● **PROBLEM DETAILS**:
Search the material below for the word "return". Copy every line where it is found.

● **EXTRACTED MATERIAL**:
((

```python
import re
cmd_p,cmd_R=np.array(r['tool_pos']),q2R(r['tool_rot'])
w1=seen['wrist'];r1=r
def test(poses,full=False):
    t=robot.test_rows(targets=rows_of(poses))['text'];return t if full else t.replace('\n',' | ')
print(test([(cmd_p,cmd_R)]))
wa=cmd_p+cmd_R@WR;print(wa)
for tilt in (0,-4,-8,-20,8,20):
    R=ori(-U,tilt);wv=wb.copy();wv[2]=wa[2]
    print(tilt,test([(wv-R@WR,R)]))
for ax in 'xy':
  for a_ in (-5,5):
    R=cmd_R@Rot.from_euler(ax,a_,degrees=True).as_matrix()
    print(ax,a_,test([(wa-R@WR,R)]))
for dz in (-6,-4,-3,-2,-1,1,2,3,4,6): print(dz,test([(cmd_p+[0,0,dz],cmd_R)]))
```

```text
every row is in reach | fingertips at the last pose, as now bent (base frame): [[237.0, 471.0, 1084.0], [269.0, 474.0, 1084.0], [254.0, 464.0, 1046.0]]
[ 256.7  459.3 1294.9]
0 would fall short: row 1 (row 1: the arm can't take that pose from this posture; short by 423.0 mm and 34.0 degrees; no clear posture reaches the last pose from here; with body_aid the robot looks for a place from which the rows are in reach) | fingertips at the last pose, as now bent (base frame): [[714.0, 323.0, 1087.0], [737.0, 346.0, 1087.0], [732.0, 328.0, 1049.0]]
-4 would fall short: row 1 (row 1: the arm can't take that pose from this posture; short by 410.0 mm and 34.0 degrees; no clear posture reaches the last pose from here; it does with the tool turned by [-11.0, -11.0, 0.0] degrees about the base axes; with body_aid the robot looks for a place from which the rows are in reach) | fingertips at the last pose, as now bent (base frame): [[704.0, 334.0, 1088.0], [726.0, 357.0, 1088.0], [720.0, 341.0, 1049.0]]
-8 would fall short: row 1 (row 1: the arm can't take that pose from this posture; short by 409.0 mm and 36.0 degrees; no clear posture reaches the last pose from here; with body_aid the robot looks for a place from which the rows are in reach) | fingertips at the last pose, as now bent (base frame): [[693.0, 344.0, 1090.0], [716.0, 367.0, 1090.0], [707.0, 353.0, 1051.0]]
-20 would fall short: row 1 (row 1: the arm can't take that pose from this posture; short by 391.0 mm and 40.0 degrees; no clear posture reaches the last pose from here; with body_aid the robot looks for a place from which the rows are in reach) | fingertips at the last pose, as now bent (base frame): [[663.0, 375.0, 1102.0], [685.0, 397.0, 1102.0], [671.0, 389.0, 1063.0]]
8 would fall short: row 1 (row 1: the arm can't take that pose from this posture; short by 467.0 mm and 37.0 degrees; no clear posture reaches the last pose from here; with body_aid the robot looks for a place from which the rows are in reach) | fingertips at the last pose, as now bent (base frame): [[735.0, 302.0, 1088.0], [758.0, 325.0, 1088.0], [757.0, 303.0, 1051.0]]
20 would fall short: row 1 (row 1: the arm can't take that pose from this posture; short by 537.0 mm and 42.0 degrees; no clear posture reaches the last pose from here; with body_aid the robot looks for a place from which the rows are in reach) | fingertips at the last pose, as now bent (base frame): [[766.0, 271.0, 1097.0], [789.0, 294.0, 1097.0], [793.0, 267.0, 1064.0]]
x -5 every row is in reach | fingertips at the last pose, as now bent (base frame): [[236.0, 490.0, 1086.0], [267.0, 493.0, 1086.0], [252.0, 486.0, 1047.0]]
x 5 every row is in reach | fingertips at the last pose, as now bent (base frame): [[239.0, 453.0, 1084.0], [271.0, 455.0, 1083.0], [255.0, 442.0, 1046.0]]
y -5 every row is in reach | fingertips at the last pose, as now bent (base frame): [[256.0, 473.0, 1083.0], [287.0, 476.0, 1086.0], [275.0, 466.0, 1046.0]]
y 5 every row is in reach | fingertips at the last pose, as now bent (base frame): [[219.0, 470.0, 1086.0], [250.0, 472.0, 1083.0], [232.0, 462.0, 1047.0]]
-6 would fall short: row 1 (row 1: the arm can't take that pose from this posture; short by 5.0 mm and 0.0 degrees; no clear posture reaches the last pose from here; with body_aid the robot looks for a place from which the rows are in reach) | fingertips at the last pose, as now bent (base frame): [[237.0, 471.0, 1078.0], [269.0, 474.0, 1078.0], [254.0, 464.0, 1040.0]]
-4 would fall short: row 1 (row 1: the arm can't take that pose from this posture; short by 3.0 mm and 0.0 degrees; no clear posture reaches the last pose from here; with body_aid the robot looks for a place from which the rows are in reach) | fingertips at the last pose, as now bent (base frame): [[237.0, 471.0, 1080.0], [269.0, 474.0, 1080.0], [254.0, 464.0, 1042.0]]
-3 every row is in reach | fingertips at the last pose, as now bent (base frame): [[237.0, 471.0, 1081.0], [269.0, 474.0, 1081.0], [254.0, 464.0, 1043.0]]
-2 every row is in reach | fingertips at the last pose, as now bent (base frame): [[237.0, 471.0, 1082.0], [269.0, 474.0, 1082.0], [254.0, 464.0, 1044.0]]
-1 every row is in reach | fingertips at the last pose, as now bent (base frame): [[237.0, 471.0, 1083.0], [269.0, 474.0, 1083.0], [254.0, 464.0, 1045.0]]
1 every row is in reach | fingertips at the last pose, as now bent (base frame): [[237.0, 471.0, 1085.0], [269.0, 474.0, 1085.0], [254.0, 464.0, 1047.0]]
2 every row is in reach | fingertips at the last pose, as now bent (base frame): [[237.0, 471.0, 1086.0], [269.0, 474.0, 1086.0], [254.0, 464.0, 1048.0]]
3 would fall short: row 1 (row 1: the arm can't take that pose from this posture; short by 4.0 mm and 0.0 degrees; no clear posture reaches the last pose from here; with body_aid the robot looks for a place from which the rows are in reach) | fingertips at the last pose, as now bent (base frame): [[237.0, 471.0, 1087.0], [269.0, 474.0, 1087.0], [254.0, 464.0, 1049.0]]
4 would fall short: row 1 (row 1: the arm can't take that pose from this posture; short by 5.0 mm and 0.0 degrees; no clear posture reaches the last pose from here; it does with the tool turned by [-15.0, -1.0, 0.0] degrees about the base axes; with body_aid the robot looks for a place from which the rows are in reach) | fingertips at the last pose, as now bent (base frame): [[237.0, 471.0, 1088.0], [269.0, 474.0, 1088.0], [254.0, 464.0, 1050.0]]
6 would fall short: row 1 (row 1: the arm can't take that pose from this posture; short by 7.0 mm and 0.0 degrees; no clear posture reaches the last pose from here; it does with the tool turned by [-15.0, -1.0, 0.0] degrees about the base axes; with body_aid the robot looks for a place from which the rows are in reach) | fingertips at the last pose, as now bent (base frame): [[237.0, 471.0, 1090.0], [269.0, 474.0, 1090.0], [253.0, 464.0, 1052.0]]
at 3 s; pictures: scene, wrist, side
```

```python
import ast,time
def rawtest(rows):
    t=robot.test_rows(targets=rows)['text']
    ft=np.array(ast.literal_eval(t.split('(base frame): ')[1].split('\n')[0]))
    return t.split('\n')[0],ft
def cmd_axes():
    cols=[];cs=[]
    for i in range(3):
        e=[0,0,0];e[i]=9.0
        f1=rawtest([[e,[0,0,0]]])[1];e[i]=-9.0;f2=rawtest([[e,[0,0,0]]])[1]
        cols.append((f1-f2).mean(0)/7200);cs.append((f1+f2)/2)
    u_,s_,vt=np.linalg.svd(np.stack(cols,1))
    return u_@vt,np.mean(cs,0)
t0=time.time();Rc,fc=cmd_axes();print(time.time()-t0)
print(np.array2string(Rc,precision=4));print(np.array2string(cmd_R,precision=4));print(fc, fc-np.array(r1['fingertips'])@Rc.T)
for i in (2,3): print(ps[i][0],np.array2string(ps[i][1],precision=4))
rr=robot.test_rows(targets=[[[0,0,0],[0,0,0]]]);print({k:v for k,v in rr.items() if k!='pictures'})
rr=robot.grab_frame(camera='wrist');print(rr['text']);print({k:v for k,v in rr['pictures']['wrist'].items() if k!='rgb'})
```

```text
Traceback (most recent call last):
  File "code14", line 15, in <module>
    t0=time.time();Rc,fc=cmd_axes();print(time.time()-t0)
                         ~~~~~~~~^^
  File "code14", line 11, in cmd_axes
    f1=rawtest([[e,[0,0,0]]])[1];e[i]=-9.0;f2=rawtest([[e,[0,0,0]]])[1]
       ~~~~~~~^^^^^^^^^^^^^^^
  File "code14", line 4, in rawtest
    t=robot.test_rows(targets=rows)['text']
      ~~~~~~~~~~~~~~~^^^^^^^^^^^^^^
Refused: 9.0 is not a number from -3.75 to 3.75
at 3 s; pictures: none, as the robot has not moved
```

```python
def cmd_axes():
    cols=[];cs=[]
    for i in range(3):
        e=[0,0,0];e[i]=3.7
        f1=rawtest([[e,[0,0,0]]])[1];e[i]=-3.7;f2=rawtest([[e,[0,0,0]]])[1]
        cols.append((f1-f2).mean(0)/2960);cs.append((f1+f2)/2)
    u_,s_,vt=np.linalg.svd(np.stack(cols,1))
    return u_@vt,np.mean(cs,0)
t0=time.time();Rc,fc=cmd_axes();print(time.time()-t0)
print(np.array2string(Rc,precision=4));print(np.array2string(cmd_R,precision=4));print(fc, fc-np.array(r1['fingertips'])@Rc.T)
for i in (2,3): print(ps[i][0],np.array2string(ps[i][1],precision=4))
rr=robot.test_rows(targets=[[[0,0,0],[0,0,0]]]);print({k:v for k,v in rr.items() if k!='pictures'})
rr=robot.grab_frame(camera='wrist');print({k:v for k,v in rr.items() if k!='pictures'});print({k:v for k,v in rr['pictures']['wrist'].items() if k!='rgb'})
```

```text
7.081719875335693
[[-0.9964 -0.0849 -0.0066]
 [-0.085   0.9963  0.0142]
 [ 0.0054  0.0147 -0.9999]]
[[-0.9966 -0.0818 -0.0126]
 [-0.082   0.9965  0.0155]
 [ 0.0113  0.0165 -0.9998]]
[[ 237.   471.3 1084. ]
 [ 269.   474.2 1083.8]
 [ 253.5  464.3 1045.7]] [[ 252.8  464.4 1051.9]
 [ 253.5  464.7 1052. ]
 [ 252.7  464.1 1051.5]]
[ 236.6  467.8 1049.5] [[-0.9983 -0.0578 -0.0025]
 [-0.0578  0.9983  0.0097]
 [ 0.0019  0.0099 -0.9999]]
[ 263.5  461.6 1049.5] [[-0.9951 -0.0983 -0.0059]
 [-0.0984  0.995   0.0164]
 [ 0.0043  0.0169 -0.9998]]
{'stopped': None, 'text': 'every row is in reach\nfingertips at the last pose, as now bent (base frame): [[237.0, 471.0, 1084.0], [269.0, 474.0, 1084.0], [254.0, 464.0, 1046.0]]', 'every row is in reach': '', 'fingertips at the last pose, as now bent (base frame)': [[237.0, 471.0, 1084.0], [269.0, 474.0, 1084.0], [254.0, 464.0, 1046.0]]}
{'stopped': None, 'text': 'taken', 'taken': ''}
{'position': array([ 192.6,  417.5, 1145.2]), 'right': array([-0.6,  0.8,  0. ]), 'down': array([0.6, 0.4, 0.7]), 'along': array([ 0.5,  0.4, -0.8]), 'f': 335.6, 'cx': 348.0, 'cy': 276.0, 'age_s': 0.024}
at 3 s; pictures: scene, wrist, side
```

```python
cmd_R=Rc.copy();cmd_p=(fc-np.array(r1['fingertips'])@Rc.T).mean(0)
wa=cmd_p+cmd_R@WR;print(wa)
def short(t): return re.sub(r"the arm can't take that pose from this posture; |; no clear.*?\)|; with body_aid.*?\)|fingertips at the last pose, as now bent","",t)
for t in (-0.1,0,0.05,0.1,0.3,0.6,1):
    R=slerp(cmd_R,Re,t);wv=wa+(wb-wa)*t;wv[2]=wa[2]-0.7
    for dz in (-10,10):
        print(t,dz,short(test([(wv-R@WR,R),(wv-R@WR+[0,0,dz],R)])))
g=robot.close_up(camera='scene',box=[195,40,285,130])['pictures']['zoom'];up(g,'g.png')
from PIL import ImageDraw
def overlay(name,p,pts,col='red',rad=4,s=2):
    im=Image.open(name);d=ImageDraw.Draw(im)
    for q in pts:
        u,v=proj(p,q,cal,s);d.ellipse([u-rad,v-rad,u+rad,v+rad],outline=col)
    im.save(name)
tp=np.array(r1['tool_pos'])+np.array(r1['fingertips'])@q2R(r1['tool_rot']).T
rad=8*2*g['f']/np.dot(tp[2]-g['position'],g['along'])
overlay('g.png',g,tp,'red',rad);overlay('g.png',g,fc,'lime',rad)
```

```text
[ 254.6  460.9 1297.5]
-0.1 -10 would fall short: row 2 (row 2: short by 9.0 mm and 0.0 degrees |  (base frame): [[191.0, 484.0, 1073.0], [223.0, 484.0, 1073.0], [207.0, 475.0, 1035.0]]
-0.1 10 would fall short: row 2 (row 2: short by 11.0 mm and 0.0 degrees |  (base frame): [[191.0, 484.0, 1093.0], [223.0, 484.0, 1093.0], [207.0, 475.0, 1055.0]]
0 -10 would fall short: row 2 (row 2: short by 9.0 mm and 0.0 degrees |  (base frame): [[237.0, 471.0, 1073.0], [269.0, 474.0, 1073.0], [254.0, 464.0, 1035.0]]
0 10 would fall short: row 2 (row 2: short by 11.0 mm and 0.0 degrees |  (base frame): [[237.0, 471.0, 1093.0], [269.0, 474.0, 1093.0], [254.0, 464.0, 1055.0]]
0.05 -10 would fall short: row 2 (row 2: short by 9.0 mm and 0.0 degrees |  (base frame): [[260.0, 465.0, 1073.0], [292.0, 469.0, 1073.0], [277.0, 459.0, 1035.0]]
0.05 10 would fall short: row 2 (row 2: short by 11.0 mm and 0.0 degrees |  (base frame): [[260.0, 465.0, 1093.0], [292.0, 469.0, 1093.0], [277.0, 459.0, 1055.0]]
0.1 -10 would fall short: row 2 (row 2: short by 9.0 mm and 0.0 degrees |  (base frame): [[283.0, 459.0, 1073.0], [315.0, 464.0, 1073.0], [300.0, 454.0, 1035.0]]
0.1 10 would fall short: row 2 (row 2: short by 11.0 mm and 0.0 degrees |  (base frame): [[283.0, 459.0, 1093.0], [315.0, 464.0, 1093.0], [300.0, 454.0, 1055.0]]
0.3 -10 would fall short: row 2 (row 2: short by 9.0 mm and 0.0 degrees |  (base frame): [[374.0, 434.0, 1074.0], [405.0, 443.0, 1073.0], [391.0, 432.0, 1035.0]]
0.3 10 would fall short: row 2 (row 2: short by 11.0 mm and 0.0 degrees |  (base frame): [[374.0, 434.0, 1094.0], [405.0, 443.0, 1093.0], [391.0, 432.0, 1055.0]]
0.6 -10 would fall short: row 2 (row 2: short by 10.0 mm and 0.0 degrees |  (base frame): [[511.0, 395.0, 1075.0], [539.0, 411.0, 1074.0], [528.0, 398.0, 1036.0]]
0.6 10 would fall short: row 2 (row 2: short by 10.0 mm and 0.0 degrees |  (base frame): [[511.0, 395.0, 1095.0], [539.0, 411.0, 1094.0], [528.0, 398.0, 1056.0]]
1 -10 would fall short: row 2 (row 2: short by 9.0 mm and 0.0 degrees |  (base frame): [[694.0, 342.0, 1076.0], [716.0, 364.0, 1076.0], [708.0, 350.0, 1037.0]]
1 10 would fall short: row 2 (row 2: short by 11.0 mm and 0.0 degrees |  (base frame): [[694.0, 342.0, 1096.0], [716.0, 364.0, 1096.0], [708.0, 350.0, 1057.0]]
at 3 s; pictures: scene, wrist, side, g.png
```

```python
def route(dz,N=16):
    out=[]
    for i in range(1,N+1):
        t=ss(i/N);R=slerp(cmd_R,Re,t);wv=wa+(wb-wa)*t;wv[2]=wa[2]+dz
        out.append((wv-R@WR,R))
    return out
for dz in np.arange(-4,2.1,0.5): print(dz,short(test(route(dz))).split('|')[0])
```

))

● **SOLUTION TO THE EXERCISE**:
    t=robot.test_rows(targets=rows_of(poses))['text'];return t if full else t.replace('\n',' | ')
    return t.split('\n')[0],ft
    return u_@vt,np.mean(cs,0)
    return u_@vt,np.mean(cs,0)
def short(t): return re.sub(r"the arm can't take that pose from this posture; |; no clear.*?\)|; with body_aid.*?\)|fingertips at the last pose, as now bent","",t)
    return out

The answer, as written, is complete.